Le deuxième défi que nous devons relever est le dépassement du tout curatif dans la construction de notre système de santé. Il existe une contradiction entre l'intérêt de la société de s'assurer que chacun est en bonne santé et l'intérêt de notre système de santé de multiplier toujours plus le nombre d'actes et donc le nombre de malades. Il faut développer la culture de santé publique, qui n'a pas encore pleinement fait son entrée dans la formation initiale et continue des professionnels.

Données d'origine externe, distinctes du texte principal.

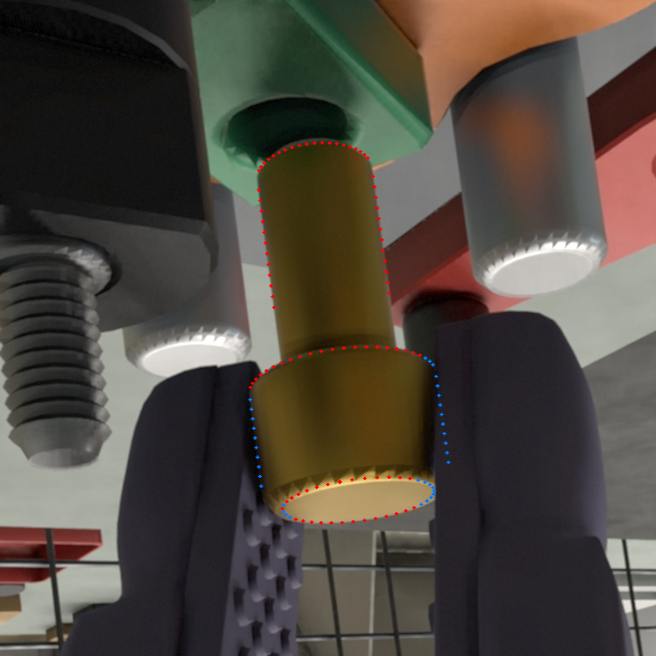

Nous avons constaté, avec Régis Juanico, les lacunes de la formation des médecins dans le domaine de l'activité physique et leur difficulté à prescrire une activité physique adaptée. Nous proposons de valoriser cette prescription, qui constitue une thérapeutique à part entière, et de mieux structurer les maisons sport-santé, qui ont tant de mal à se développer. Si nous parvenons à relever ce deuxième défi, au-delà des bénéfices pour la santé des Français, ce sont bien des économies qui seront à la clé pour notre système de santé.

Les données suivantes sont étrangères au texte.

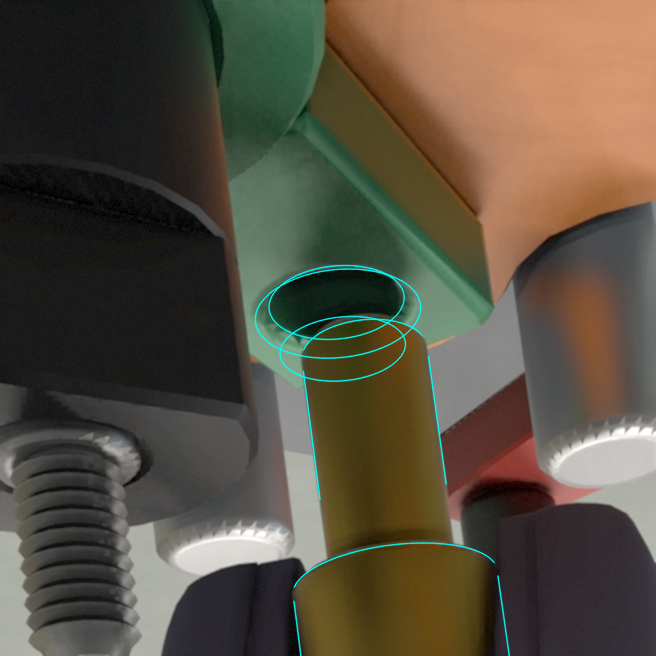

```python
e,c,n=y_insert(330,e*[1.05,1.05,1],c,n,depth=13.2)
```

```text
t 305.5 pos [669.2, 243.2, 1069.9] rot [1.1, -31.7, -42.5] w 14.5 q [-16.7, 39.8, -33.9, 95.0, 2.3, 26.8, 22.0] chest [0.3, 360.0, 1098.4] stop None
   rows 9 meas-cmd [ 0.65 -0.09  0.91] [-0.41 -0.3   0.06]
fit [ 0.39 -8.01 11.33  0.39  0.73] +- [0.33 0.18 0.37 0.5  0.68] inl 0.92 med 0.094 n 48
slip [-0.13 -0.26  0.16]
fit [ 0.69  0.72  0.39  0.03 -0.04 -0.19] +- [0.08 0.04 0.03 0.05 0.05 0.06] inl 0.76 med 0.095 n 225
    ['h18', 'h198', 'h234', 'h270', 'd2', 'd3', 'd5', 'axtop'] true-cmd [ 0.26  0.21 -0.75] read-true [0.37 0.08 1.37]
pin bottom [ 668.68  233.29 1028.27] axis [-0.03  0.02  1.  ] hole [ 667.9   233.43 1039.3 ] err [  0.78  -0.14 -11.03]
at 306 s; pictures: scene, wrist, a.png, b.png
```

Le troisième défi est le pilotage des politiques de prévention en santé publique et leur portage politique. En ce qui concerne le pilotage, nous constatons l'interminable répétition des plans thématiques, de qualités diverses – il y en a eu 51 entre 2003 et 2013. Nous proposons, quant à nous, la création d'un document unique permettant d'établir des priorités dans les objectifs de santé publique et de définir un calendrier de mise en œuvre et une évaluation. Chaque objectif devra être adossé à une organisation. Le problème, à nos yeux, n'est pas tant la « coordination des acteurs » – nous avons trop entendu ces mots, que je ne supporte plus ! – que la clarification du rôle de chacun.
Quant au portage politique, la prévention est une politique transversale, qui concerne autant le ministère de l'éducation nationale, de la jeunesse et des sports, le ministère chargé des transports, le ministère de l'agriculture et de l'alimentation, le ministère de la transition écologique et le ministère chargé de l'industrie. Chacun d'eux a ses priorités, parmi lesquelles ne figure pas nécessairement la prévention en matière de santé. Pour mener la révolution de la prévention, nous proposons la création d'un ministère délégué chargé de la prévention, auprès du ministre des solidarités et de la santé. Nous disposerions ainsi d'une autorité politique chargée de veiller à la déclinaison des politiques de prévention en santé publique.
En conclusion, dans cette période de crise que nous traversons, nous souhaitons évidemment que le système de santé tienne et que nous puissions renforcer l'accès aux soins. Néanmoins, pour préserver notre système de santé, nous devons aussi nous assurer que les personnes ne sont pas malades. Tel est le sens de la politique volontariste et structurée de prévention que nous appelons de nos vœux.